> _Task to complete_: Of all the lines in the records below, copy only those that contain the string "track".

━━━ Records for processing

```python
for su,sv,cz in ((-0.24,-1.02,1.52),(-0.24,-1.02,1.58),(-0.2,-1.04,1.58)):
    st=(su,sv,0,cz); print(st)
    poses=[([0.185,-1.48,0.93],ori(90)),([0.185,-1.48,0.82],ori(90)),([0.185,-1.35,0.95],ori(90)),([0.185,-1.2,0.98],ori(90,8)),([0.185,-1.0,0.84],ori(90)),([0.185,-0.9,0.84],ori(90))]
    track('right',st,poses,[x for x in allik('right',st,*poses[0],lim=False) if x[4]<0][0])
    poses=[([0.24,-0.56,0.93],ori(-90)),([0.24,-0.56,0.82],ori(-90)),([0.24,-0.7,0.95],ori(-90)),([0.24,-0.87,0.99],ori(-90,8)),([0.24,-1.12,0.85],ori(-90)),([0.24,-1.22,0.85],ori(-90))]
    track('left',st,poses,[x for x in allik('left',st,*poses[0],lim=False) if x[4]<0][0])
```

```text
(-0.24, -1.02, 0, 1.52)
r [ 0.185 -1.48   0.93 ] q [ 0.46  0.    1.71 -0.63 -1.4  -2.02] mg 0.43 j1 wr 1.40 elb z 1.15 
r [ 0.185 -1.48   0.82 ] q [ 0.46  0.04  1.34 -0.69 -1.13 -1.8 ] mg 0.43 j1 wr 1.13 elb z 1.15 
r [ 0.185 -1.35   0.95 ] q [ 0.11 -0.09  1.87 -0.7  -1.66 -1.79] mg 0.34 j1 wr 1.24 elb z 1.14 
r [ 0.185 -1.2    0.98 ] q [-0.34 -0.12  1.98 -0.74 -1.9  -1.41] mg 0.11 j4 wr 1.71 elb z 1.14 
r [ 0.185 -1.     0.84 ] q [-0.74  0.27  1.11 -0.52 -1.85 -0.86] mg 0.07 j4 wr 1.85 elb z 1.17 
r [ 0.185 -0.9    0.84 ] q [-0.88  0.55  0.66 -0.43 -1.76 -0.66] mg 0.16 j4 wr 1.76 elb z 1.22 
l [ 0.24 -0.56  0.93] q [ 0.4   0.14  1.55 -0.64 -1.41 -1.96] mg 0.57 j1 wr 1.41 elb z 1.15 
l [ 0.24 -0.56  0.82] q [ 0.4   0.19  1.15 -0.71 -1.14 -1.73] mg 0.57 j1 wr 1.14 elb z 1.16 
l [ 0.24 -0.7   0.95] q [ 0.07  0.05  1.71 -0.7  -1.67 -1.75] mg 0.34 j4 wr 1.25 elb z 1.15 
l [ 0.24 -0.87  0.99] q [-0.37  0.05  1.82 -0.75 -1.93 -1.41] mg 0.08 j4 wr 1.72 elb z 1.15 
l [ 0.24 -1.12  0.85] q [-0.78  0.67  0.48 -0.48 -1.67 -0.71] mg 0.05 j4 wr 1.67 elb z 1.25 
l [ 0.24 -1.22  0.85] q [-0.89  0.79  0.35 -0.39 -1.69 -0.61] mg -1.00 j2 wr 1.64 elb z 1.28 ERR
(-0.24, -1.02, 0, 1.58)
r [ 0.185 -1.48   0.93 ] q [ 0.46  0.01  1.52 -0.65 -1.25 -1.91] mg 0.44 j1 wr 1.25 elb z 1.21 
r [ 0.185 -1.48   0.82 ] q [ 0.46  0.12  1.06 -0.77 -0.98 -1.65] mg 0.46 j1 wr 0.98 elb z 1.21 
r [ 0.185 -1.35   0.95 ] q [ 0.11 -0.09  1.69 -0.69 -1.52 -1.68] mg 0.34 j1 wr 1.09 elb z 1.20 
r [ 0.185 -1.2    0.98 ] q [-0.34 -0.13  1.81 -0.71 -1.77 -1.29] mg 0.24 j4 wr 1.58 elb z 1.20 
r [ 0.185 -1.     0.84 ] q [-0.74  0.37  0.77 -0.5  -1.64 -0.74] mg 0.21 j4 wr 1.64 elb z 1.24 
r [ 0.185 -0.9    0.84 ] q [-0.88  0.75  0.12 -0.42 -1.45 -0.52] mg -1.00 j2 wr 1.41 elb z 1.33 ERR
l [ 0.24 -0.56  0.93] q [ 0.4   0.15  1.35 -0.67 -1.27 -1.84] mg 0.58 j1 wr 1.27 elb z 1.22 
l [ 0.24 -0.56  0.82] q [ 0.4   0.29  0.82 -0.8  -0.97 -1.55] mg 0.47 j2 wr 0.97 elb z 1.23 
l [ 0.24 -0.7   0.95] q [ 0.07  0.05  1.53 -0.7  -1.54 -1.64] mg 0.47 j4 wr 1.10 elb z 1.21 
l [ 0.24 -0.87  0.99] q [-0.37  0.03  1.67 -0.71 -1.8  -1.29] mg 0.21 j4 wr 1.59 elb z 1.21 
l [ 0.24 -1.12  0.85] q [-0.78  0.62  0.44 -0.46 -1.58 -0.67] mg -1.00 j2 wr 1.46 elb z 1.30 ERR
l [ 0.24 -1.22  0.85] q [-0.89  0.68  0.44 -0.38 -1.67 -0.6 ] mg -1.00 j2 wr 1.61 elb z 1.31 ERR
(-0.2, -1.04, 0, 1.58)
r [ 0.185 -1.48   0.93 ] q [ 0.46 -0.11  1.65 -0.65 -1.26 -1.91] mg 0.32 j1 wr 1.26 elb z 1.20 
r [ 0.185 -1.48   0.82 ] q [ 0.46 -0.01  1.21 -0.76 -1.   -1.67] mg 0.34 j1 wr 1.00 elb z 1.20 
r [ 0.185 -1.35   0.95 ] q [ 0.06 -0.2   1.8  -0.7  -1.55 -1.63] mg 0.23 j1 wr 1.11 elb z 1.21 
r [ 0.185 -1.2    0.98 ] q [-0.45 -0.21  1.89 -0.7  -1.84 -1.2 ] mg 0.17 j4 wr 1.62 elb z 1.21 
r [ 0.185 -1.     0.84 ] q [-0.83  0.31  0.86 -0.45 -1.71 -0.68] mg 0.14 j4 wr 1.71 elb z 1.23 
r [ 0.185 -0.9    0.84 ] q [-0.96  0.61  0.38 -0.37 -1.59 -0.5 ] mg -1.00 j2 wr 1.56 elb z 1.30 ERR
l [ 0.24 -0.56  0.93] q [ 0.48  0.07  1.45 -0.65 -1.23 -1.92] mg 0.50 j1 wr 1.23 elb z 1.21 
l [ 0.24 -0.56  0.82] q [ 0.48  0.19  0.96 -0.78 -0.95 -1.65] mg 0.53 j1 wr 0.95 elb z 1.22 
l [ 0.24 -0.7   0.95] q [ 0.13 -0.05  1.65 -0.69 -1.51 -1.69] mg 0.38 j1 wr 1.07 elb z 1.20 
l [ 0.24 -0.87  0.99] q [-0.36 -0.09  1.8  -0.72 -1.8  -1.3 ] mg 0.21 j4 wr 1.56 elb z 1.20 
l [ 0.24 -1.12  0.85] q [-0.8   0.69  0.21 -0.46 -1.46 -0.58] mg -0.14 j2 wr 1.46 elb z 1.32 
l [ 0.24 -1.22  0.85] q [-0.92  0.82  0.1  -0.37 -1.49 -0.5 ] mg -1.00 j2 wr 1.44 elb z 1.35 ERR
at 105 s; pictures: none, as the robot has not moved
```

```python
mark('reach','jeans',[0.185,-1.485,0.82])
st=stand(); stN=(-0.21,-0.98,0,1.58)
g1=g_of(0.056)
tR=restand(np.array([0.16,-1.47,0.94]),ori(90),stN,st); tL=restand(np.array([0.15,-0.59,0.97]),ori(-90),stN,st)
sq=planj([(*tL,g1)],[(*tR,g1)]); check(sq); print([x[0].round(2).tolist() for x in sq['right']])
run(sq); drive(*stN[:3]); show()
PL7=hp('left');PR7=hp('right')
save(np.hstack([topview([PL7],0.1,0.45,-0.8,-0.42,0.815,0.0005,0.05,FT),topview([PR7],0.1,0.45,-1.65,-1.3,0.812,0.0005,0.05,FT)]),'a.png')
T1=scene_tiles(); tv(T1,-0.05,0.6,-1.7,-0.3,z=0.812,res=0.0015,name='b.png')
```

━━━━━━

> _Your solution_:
    track('right',st,poses,[x for x in allik('right',st,*poses[0],lim=False) if x[4]<0][0])
    track('left',st,poses,[x for x in allik('left',st,*poses[0],lim=False) if x[4]<0][0])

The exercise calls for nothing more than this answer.